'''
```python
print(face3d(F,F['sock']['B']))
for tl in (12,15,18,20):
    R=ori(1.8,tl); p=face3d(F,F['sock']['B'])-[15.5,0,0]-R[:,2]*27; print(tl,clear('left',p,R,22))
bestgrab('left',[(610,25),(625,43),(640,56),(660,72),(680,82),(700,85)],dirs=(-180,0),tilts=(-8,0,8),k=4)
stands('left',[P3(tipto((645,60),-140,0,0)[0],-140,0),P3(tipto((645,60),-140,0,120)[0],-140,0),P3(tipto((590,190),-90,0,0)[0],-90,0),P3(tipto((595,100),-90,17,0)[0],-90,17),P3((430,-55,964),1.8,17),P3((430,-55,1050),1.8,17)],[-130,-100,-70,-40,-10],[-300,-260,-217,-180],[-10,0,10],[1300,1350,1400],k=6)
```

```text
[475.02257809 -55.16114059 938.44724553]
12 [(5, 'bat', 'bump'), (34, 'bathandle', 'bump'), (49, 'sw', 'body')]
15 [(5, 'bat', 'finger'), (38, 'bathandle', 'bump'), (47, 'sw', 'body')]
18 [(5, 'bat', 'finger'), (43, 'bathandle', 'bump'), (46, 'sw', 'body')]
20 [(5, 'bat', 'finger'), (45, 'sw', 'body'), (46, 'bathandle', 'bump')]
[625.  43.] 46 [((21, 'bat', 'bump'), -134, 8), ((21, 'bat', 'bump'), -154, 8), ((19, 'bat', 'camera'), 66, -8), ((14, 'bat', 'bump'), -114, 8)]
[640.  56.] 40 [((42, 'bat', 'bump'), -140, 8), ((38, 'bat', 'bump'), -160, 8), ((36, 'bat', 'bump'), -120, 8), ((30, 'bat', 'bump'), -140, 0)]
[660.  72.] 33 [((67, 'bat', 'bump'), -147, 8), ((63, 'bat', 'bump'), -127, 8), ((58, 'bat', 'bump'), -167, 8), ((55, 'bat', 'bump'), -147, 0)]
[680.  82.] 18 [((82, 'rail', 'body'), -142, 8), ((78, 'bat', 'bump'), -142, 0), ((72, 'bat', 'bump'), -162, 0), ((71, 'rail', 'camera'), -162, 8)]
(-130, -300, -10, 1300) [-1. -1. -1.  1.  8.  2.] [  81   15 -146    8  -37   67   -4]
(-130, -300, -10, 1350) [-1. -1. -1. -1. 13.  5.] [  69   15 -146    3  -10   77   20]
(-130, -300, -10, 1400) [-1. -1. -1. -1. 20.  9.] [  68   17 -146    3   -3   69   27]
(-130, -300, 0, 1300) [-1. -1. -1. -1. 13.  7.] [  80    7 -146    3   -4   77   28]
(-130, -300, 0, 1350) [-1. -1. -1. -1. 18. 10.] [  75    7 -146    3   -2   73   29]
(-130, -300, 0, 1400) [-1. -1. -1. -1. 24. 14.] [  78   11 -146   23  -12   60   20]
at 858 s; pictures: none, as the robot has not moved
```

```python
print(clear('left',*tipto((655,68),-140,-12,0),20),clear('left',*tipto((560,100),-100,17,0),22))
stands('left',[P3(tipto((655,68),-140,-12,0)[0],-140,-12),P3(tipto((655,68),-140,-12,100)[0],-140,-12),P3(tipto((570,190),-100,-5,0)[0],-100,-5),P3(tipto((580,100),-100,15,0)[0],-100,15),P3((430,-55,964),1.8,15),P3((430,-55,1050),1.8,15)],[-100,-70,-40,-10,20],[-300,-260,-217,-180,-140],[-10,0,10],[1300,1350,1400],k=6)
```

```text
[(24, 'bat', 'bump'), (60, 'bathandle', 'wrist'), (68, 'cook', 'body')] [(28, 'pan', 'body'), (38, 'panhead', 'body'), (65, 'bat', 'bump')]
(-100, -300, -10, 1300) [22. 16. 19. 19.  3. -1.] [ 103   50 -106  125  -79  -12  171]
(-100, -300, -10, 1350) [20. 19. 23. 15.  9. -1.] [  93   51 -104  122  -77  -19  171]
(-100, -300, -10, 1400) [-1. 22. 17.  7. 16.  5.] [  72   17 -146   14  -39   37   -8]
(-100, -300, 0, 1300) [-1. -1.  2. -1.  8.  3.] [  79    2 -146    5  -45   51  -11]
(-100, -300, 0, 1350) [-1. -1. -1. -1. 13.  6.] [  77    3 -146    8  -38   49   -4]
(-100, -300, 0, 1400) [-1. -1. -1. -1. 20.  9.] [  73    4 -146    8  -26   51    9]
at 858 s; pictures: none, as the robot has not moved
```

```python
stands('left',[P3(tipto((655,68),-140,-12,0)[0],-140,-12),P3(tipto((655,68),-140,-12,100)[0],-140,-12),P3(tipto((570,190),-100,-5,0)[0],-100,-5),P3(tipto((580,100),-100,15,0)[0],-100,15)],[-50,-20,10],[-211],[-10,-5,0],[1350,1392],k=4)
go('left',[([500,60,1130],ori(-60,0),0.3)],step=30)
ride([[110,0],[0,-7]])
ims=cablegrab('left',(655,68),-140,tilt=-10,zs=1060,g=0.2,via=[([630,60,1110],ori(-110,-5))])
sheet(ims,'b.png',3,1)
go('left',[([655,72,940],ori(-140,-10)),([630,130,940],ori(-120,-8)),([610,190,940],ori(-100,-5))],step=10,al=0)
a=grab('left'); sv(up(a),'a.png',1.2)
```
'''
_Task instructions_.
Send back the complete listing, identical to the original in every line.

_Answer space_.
```python
print(face3d(F,F['sock']['B']))
for tl in (12,15,18,20):
    R=ori(1.8,tl); p=face3d(F,F['sock']['B'])-[15.5,0,0]-R[:,2]*27; print(tl,clear('left',p,R,22))
bestgrab('left',[(610,25),(625,43),(640,56),(660,72),(680,82),(700,85)],dirs=(-180,0),tilts=(-8,0,8),k=4)
stands('left',[P3(tipto((645,60),-140,0,0)[0],-140,0),P3(tipto((645,60),-140,0,120)[0],-140,0),P3(tipto((590,190),-90,0,0)[0],-90,0),P3(tipto((595,100),-90,17,0)[0],-90,17),P3((430,-55,964),1.8,17),P3((430,-55,1050),1.8,17)],[-130,-100,-70,-40,-10],[-300,-260,-217,-180],[-10,0,10],[1300,1350,1400],k=6)
```

```text
[475.02257809 -55.16114059 938.44724553]
12 [(5, 'bat', 'bump'), (34, 'bathandle', 'bump'), (49, 'sw', 'body')]
15 [(5, 'bat', 'finger'), (38, 'bathandle', 'bump'), (47, 'sw', 'body')]
18 [(5, 'bat', 'finger'), (43, 'bathandle', 'bump'), (46, 'sw', 'body')]
20 [(5, 'bat', 'finger'), (45, 'sw', 'body'), (46, 'bathandle', 'bump')]
[625.  43.] 46 [((21, 'bat', 'bump'), -134, 8), ((21, 'bat', 'bump'), -154, 8), ((19, 'bat', 'camera'), 66, -8), ((14, 'bat', 'bump'), -114, 8)]
[640.  56.] 40 [((42, 'bat', 'bump'), -140, 8), ((38, 'bat', 'bump'), -160, 8), ((36, 'bat', 'bump'), -120, 8), ((30, 'bat', 'bump'), -140, 0)]
[660.  72.] 33 [((67, 'bat', 'bump'), -147, 8), ((63, 'bat', 'bump'), -127, 8), ((58, 'bat', 'bump'), -167, 8), ((55, 'bat', 'bump'), -147, 0)]
[680.  82.] 18 [((82, 'rail', 'body'), -142, 8), ((78, 'bat', 'bump'), -142, 0), ((72, 'bat', 'bump'), -162, 0), ((71, 'rail', 'camera'), -162, 8)]
(-130, -300, -10, 1300) [-1. -1. -1.  1.  8.  2.] [  81   15 -146    8  -37   67   -4]
(-130, -300, -10, 1350) [-1. -1. -1. -1. 13.  5.] [  69   15 -146    3  -10   77   20]
(-130, -300, -10, 1400) [-1. -1. -1. -1. 20.  9.] [  68   17 -146    3   -3   69   27]
(-130, -300, 0, 1300) [-1. -1. -1. -1. 13.  7.] [  80    7 -146    3   -4   77   28]
(-130, -300, 0, 1350) [-1. -1. -1. -1. 18. 10.] [  75    7 -146    3   -2   73   29]
(-130, -300, 0, 1400) [-1. -1. -1. -1. 24. 14.] [  78   11 -146   23  -12   60   20]
at 858 s; pictures: none, as the robot has not moved
```

```python
print(clear('left',*tipto((655,68),-140,-12,0),20),clear('left',*tipto((560,100),-100,17,0),22))
stands('left',[P3(tipto((655,68),-140,-12,0)[0],-140,-12),P3(tipto((655,68),-140,-12,100)[0],-140,-12),P3(tipto((570,190),-100,-5,0)[0],-100,-5),P3(tipto((580,100),-100,15,0)[0],-100,15),P3((430,-55,964),1.8,15),P3((430,-55,1050),1.8,15)],[-100,-70,-40,-10,20],[-300,-260,-217,-180,-140],[-10,0,10],[1300,1350,1400],k=6)
```

```text
[(24, 'bat', 'bump'), (60, 'bathandle', 'wrist'), (68, 'cook', 'body')] [(28, 'pan', 'body'), (38, 'panhead', 'body'), (65, 'bat', 'bump')]
(-100, -300, -10, 1300) [22. 16. 19. 19.  3. -1.] [ 103   50 -106  125  -79  -12  171]
(-100, -300, -10, 1350) [20. 19. 23. 15.  9. -1.] [  93   51 -104  122  -77  -19  171]
(-100, -300, -10, 1400) [-1. 22. 17.  7. 16.  5.] [  72   17 -146   14  -39   37   -8]
(-100, -300, 0, 1300) [-1. -1.  2. -1.  8.  3.] [  79    2 -146    5  -45   51  -11]
(-100, -300, 0, 1350) [-1. -1. -1. -1. 13.  6.] [  77    3 -146    8  -38   49   -4]
(-100, -300, 0, 1400) [-1. -1. -1. -1. 20.  9.] [  73    4 -146    8  -26   51    9]
at 858 s; pictures: none, as the robot has not moved
```

```python
stands('left',[P3(tipto((655,68),-140,-12,0)[0],-140,-12),P3(tipto((655,68),-140,-12,100)[0],-140,-12),P3(tipto((570,190),-100,-5,0)[0],-100,-5),P3(tipto((580,100),-100,15,0)[0],-100,15)],[-50,-20,10],[-211],[-10,-5,0],[1350,1392],k=4)
go('left',[([500,60,1130],ori(-60,0),0.3)],step=30)
ride([[110,0],[0,-7]])
ims=cablegrab('left',(655,68),-140,tilt=-10,zs=1060,g=0.2,via=[([630,60,1110],ori(-110,-5))])
sheet(ims,'b.png',3,1)
go('left',[([655,72,940],ori(-140,-10)),([630,130,940],ori(-120,-8)),([610,190,940],ori(-100,-5))],step=10,al=0)
a=grab('left'); sv(up(a),'a.png',1.2)
```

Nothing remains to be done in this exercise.